Persimmon Share Price Valuation at 13-Year Low: What the Numbers Actually Show
The Persimmon share price valuation has compressed to levels last seen thirteen years ago, with PSN trading around 1,134p against a May 2021 peak of 3,160p — a peak-to-trough decline of almost 65%. For income-focused investors, the question is whether the operational numbers now justify revisiting the thesis.
A Difficult Decade, but the Business Is Still Producing
The backdrop is well-documented. Brexit, the post-pandemic rate surge, the removal of Help to Buy in 2023, and rising employer costs from National Insurance and Minimum Wage increases all squeezed the sector simultaneously. Post-Grenfell fire-safety remediation added further hundreds of millions to builders’ cost bases. Persimmon was not insulated from any of it.
Yet the company’s FY2025 results, published earlier this year, showed an operation that has quietly rebuilt momentum. New home completions rose 12% to 11,905, with the average selling price up 4% to £278,203. New housing revenue reached £3.31bn, up 16% year-on-year. Underlying operating profit came in at £472.1m, up 17%, with the underlying operating margin edging to 14.3%.
On a statutory basis, profit before tax was £397.3m, up 11%. This figure differs from the underlying operating profit because it reflects finance costs and one-off items; the two metrics are not interchangeable, and investors should note both when reading the full-year filing.
Gross profit rose 13% to £656m, with a gross margin of 19.8%, according to Morningstar’s transcript of Persimmon’s earnings call. Cash at 31 December stood at £117.0m, down from £258.6m a year earlier, reflecting investment in growth. Land holdings at year-end were 84,879 plots owned and under control.
For context on how far the business has recovered from its peak, the profit history since 2021 tells the story plainly:
| Year | Statutory Pre-tax Profit |
|---|---|
| 2021 | £973.0m |
| 2022 | £703.7m |
| 2023 | £351.8m |
| 2024 | £395.1m |
| 2025 | £445.6m |
The direction of travel since 2023 is upward, but the distance back to 2021 profitability levels remains substantial.
Persimmon Share Price Valuation: What the Forward Numbers Suggest
At the current price, PSN trades on a forward price-to-earnings ratio of 11.1, with a forecast dividend yield of 5.51% for 2026. The income component is already concrete: total dividends per share for 2025 came to 60p, comprising a 20p interim paid in November 2025 and a proposed final dividend of 40p per share, subject to shareholder approval, payable on 10 July 2026 to shareholders on the register on 19 June 2026. That total is unchanged from the 60p distributed in 2024.
The forward sales position adds texture to the volume outlook. As of 1 March 2026, Persimmon’s private forward sales stood at £1.25bn, up 9% from £1.15bn a year earlier, with the private average selling price in the order book up 6%. That is a meaningful lead indicator for the current trading year.
Management has guided for 12,000 to 12,500 completions in 2026, with underlying operating profit expected towards the upper end of consensus. Profit before tax is projected to come in line with expectations, constrained by increased finance costs tied to growth investment, according to the full-year results RNS published on Investegate.
Persimmon markets homes across three brands: Persimmon Homes, Charles Church, and Westbury Partnerships. The half-year results from mid-2025 showed the sales outlet count at 277 with a target of at least 300, suggesting further volume capacity is being added even as the order book strengthens, per the H1 2025 RNS.

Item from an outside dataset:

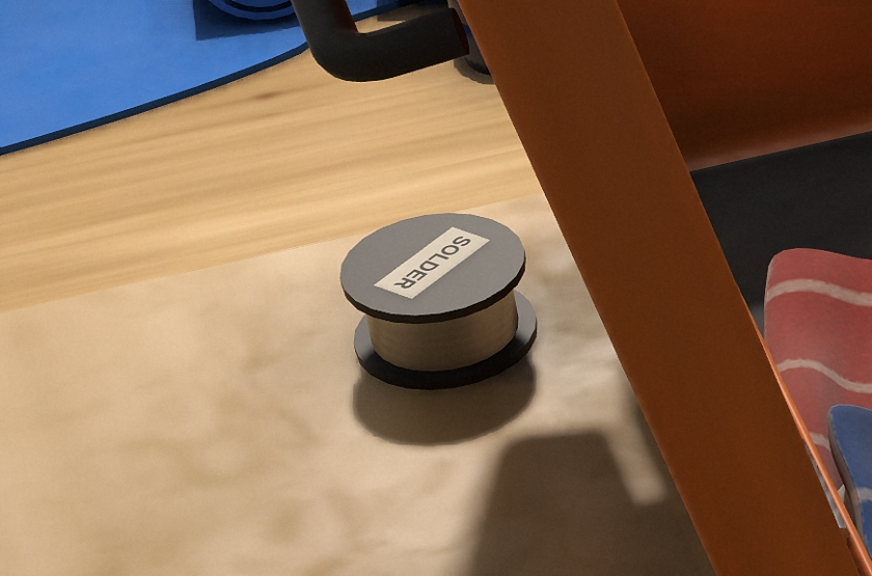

The Case For and the Case Against
The bull case rests on the combination: a compressed valuation, a rebuilding completions trajectory, a forward sales book growing faster than the prior year, and a yield above 5.5% that is covered by a profitable business. Planning constraints remain a structural brake on the sector, and the cost-of-living pressure on buyers has not dissipated. Mortgage rates have come down from their peak but not to levels that remove affordability friction.
The bear case is simpler. The company earned nearly £1bn before tax in 2021 and is on track for roughly half that in 2025. The recovery is real but partial, and macro conditions could easily stall it again. The rate environment remains more hostile than it was during the 2010s, and UK consumer confidence is fragile.

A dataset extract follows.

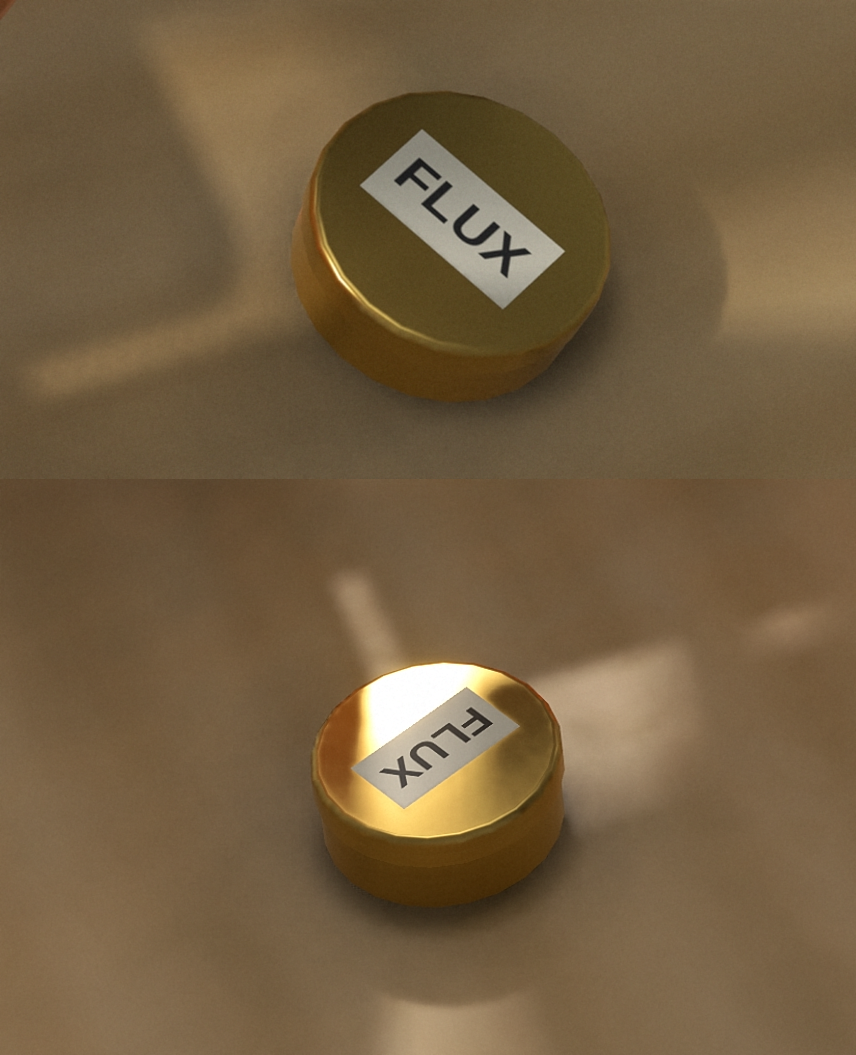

The setup here is not a straightforward recovery trade. It is a slow-burn position for investors who can tolerate several quarters of uneven progress. The next test arrives with the 2026 half-year results: if completions are tracking toward the upper end of the 12,000 to 12,500 guidance range and the forward sales book holds above £1bn, the valuation argument becomes harder to dismiss.